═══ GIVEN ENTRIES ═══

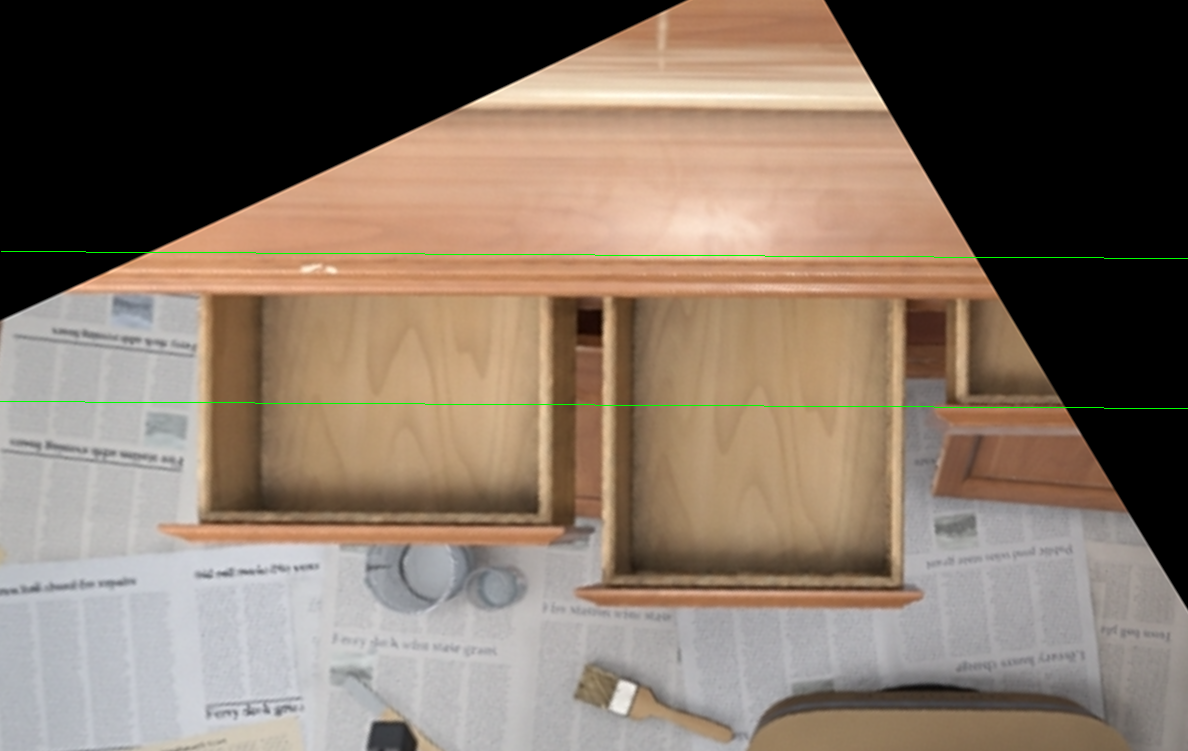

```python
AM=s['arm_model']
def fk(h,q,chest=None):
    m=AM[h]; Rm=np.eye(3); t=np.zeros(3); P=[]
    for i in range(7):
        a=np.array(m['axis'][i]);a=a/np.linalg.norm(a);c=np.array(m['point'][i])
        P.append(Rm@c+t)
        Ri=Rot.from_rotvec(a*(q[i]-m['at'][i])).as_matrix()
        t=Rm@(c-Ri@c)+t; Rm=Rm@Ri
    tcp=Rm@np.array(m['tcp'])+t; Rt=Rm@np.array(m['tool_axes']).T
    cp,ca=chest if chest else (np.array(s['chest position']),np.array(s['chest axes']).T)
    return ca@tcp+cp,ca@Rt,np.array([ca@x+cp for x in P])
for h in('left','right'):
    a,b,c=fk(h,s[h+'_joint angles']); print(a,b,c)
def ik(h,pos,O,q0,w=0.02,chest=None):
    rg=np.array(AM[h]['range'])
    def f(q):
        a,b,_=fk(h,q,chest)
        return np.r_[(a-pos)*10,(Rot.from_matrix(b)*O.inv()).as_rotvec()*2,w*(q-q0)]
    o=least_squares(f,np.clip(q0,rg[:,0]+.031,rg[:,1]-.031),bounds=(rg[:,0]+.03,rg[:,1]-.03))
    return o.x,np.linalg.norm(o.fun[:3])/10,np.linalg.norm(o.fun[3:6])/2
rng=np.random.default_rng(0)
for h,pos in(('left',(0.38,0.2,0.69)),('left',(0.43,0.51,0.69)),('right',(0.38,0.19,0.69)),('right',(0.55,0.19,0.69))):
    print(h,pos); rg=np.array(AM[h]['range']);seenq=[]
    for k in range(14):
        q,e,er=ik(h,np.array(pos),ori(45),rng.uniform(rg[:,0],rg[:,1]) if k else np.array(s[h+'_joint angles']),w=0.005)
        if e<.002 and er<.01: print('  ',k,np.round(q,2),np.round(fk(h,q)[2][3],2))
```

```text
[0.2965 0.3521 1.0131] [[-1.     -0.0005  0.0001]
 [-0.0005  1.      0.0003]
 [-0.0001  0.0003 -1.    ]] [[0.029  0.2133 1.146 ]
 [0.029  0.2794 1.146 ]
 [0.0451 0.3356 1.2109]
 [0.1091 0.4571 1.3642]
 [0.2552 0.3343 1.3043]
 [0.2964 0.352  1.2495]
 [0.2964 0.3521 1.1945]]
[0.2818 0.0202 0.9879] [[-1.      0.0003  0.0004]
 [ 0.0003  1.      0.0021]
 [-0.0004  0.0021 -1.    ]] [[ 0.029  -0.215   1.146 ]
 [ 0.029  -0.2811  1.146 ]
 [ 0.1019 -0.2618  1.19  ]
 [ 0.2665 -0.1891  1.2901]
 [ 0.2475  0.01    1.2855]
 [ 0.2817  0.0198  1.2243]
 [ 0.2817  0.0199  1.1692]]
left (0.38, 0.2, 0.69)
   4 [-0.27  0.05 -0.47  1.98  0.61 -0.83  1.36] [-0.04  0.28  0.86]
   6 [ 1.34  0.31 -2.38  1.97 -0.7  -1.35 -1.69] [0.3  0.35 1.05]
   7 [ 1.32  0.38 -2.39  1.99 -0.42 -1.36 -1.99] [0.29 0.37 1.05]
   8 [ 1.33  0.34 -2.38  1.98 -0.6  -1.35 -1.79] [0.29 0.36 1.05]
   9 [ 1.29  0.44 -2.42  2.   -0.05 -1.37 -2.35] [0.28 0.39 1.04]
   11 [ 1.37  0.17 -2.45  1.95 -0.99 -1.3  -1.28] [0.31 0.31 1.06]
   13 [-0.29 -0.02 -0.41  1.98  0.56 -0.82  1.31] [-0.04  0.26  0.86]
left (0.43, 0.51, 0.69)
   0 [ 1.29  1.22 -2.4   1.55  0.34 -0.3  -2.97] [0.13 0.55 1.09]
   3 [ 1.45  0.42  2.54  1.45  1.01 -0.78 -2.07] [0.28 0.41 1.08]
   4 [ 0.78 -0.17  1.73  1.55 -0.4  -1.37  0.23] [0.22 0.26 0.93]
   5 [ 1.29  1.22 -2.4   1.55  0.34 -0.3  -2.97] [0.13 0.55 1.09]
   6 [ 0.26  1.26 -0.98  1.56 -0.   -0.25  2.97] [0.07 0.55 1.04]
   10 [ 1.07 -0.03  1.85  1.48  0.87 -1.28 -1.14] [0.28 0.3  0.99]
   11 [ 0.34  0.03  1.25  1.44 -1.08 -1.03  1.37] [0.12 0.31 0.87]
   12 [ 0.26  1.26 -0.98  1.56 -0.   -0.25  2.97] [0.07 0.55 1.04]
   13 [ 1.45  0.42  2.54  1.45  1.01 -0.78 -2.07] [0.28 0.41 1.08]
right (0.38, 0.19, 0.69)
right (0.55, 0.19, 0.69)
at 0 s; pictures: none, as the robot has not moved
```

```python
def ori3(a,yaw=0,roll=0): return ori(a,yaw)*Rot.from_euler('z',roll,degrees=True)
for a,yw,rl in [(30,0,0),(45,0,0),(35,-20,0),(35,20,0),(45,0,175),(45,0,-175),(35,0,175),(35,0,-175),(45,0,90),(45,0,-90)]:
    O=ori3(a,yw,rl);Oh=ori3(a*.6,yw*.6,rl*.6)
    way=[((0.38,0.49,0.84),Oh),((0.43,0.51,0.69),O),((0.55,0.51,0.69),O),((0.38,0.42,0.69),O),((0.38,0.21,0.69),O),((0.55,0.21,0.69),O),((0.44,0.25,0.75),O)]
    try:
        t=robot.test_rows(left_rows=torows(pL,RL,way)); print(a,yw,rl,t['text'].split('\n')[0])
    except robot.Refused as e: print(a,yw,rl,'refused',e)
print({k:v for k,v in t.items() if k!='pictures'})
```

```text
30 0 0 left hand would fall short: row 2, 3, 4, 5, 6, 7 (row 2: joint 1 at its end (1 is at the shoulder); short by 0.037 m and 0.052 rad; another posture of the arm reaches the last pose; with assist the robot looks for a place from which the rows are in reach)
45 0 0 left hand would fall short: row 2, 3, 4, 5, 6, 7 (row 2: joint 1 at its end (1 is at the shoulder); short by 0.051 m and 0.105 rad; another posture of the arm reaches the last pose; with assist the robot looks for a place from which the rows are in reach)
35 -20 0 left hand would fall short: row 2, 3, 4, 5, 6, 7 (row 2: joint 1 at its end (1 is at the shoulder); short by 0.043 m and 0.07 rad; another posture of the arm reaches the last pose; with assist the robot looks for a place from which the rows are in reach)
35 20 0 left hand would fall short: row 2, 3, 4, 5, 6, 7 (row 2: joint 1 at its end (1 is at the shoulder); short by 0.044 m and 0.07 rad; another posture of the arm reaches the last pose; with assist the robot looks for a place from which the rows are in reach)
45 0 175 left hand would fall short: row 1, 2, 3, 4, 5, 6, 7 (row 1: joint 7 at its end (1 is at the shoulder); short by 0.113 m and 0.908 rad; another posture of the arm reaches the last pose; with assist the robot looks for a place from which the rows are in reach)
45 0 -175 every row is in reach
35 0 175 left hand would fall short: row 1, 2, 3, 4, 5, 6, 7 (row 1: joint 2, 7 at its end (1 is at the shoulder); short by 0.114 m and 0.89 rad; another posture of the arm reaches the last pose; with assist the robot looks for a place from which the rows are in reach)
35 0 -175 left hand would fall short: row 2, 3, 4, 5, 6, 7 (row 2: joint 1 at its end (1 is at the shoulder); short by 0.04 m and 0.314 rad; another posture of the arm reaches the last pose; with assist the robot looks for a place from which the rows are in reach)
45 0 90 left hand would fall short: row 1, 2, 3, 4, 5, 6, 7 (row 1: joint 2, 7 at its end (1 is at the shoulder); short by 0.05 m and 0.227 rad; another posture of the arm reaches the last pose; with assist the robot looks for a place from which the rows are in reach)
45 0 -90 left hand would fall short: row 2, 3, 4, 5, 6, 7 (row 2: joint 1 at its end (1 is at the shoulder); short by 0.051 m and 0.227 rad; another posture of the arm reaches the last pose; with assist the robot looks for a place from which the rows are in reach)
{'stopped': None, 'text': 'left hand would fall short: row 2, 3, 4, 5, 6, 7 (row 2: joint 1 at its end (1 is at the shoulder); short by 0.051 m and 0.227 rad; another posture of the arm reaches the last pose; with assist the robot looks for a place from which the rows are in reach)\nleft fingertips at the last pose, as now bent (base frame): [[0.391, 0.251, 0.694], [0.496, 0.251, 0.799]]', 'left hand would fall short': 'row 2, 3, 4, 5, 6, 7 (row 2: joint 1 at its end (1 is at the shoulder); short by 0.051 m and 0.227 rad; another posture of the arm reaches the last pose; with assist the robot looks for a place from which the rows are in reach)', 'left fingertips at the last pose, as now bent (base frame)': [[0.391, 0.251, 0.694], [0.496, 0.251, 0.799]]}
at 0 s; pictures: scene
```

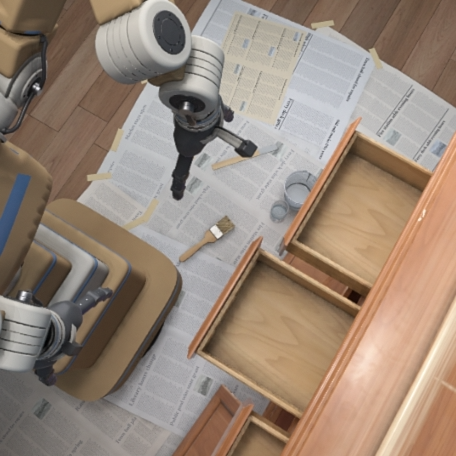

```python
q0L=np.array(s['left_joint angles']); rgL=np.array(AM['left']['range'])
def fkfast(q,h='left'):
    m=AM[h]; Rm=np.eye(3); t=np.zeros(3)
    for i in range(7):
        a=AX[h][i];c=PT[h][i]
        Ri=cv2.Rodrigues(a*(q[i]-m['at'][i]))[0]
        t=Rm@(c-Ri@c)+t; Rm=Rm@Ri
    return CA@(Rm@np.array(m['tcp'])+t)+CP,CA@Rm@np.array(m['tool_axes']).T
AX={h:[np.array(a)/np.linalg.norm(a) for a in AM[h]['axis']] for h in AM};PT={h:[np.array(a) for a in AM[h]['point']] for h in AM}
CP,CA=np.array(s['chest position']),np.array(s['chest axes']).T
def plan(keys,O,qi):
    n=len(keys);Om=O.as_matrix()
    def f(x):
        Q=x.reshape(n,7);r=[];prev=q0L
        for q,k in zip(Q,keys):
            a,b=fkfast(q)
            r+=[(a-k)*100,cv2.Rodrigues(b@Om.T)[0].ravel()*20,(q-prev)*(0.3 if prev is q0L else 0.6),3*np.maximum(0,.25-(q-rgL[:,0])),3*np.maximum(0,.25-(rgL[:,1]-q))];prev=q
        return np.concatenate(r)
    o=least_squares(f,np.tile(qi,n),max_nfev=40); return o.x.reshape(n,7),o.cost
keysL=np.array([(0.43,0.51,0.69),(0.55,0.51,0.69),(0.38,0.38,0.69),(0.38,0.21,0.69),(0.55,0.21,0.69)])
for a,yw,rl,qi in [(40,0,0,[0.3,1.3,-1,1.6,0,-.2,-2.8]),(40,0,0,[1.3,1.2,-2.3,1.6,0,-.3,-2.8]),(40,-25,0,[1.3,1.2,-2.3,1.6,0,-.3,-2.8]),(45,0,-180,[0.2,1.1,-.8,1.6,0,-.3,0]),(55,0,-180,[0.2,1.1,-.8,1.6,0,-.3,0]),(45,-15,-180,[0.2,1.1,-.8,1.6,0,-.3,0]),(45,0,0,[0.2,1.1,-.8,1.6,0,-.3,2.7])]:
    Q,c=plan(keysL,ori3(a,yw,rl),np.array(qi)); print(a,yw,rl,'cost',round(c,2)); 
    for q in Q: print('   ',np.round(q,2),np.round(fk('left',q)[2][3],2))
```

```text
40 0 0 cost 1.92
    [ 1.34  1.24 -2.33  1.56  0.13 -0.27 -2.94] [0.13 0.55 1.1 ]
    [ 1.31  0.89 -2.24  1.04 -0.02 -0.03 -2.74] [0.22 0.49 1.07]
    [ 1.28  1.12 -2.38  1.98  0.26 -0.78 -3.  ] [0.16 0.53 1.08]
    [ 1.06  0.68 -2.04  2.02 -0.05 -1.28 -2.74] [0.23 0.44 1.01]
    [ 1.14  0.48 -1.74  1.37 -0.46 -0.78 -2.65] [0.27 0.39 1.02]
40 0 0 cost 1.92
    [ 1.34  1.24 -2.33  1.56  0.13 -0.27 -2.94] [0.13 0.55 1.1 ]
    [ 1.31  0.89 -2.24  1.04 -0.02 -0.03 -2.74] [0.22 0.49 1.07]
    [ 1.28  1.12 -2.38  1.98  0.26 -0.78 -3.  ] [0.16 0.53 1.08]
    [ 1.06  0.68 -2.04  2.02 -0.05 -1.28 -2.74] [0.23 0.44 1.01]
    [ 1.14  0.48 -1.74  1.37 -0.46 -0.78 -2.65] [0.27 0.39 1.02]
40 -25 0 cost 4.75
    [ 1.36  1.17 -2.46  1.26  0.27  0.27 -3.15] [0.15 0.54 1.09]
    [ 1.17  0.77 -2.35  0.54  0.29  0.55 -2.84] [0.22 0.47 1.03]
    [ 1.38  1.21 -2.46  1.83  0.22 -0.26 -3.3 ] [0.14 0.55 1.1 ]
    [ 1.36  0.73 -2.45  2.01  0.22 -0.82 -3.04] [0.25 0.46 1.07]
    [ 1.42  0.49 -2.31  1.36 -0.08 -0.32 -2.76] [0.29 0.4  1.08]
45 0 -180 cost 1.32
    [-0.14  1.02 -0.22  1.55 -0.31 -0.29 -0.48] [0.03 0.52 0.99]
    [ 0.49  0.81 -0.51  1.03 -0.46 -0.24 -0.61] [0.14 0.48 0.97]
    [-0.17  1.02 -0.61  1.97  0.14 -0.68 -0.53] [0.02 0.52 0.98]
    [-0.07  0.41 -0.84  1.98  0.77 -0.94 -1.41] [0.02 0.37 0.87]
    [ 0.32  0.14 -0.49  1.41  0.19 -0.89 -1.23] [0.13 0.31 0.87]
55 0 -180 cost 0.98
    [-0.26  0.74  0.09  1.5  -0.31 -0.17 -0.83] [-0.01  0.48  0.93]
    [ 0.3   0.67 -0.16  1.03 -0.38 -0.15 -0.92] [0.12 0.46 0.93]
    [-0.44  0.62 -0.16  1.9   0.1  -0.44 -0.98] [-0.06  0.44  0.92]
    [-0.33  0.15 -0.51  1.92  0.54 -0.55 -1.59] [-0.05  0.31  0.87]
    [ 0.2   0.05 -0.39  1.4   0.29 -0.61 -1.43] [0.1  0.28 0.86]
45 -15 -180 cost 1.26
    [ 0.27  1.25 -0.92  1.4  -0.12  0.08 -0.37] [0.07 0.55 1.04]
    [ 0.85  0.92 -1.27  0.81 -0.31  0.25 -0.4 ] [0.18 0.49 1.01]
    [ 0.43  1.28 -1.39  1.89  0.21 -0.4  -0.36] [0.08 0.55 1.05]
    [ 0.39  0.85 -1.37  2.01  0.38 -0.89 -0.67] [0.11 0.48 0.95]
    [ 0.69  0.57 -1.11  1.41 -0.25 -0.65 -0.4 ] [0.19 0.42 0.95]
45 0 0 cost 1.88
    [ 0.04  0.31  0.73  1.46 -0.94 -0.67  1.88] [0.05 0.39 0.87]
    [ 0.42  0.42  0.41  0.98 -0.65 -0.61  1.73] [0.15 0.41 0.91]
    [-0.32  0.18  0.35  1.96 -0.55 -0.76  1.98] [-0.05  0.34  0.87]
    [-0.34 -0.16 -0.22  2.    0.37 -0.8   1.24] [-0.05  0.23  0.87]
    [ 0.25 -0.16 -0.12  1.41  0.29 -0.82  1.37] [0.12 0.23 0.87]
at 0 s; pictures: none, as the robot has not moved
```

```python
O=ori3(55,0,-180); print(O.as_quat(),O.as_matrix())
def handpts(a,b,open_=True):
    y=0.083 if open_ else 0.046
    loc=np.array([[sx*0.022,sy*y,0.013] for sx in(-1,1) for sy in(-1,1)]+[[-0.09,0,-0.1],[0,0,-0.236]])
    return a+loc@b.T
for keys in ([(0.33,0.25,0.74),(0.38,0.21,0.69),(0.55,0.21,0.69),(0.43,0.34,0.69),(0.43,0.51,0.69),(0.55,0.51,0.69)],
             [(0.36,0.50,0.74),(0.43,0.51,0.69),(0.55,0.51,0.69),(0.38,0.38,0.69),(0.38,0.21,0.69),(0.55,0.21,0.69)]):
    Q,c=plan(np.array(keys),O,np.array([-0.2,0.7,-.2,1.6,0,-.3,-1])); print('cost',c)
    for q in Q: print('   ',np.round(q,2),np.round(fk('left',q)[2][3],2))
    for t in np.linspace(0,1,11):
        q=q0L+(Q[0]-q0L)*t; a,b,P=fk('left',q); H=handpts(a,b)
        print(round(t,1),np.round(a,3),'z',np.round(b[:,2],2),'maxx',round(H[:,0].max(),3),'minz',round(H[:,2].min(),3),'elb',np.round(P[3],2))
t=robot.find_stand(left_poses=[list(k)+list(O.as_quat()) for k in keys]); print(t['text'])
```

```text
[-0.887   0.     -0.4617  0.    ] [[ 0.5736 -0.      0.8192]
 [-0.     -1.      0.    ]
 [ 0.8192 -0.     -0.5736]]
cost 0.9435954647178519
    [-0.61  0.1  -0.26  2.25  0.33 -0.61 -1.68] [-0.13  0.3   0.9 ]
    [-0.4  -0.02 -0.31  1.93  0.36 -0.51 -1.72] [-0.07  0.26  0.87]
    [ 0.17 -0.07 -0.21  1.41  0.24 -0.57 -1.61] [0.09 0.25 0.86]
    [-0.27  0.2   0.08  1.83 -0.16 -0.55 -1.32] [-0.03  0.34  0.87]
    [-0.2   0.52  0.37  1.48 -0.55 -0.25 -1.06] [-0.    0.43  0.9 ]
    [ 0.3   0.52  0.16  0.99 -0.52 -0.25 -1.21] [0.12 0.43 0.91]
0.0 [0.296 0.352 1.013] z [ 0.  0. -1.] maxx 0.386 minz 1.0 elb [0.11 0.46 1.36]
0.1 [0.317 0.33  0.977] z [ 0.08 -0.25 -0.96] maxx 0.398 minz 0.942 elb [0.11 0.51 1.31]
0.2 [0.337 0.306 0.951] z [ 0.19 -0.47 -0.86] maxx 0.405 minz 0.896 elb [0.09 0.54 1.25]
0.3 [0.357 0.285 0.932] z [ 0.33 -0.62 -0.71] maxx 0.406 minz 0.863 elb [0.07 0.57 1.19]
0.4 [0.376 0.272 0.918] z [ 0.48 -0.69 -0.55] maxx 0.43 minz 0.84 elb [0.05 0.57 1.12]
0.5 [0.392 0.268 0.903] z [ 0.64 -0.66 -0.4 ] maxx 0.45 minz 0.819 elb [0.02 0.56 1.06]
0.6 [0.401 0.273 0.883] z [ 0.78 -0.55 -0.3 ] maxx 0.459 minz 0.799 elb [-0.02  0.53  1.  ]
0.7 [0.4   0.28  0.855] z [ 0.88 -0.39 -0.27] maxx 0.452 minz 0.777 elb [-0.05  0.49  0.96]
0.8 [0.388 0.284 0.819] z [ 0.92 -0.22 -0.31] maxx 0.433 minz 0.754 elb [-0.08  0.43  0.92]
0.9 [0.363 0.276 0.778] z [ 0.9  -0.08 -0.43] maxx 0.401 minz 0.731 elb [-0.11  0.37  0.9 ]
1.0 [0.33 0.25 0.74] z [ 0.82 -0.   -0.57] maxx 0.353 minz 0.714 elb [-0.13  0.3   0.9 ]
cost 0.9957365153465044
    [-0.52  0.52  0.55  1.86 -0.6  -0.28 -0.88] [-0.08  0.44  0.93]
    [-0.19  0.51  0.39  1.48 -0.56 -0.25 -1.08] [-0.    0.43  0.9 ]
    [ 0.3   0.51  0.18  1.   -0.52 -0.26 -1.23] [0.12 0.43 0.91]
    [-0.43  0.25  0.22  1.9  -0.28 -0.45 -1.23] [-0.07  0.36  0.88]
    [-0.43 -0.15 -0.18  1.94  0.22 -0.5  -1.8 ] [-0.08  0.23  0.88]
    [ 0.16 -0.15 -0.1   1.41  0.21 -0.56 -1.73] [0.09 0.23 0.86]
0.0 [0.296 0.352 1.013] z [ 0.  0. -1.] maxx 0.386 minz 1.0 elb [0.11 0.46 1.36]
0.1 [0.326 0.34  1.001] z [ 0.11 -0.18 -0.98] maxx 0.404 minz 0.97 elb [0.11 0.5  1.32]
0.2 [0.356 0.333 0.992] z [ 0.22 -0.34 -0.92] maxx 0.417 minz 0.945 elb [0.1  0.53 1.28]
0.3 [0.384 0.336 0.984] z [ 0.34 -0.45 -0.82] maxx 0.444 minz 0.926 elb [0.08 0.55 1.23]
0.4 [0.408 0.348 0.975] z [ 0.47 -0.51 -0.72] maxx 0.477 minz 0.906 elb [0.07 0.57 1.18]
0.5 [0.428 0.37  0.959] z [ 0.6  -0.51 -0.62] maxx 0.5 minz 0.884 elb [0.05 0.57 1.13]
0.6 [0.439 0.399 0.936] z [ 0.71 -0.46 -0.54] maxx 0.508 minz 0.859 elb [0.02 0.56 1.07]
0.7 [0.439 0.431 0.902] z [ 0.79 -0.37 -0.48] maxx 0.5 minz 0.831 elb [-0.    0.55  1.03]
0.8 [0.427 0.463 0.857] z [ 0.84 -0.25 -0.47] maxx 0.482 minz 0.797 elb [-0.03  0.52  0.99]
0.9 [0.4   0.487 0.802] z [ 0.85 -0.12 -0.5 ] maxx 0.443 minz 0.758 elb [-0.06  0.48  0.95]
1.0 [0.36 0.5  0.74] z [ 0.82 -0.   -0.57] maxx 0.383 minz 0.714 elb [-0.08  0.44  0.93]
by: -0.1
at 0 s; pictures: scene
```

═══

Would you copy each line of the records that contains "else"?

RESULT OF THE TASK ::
    cp,ca=chest if chest else (np.array(s['chest position']),np.array(s['chest axes']).T)
        q,e,er=ik(h,np.array(pos),ori(45),rng.uniform(rg[:,0],rg[:,1]) if k else np.array(s[h+'_joint angles']),w=0.005)
            r+=[(a-k)*100,cv2.Rodrigues(b@Om.T)[0].ravel()*20,(q-prev)*(0.3 if prev is q0L else 0.6),3*np.maximum(0,.25-(q-rgL[:,0])),3*np.maximum(0,.25-(rgL[:,1]-q))];prev=q
    y=0.083 if open_ else 0.046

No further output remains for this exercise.